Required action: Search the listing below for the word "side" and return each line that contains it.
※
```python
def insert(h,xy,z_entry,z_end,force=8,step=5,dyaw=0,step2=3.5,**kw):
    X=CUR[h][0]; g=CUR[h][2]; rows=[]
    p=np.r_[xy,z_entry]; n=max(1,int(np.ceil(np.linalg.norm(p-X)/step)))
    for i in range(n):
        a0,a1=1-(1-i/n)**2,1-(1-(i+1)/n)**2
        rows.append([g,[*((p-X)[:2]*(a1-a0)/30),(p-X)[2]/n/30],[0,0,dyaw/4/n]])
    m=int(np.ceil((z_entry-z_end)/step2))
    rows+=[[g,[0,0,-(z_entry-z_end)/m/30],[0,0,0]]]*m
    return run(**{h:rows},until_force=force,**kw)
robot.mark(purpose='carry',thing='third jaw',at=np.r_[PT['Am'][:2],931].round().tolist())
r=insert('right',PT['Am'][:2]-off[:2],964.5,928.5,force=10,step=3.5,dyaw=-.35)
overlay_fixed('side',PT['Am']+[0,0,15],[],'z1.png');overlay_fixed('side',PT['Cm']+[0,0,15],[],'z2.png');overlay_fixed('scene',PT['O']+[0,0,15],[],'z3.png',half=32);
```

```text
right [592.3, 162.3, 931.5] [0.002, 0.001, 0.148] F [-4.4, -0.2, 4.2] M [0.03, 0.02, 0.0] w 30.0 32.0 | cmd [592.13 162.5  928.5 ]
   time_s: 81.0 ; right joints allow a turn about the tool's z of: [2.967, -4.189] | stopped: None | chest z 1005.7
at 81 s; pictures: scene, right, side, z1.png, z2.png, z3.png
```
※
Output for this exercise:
overlay_fixed('side',PT['Am']+[0,0,15],[],'z1.png');overlay_fixed('side',PT['Cm']+[0,0,15],[],'z2.png');overlay_fixed('scene',PT['O']+[0,0,15],[],'z3.png',half=32);
at 81 s; pictures: scene, right, side, z1.png, z2.png, z3.png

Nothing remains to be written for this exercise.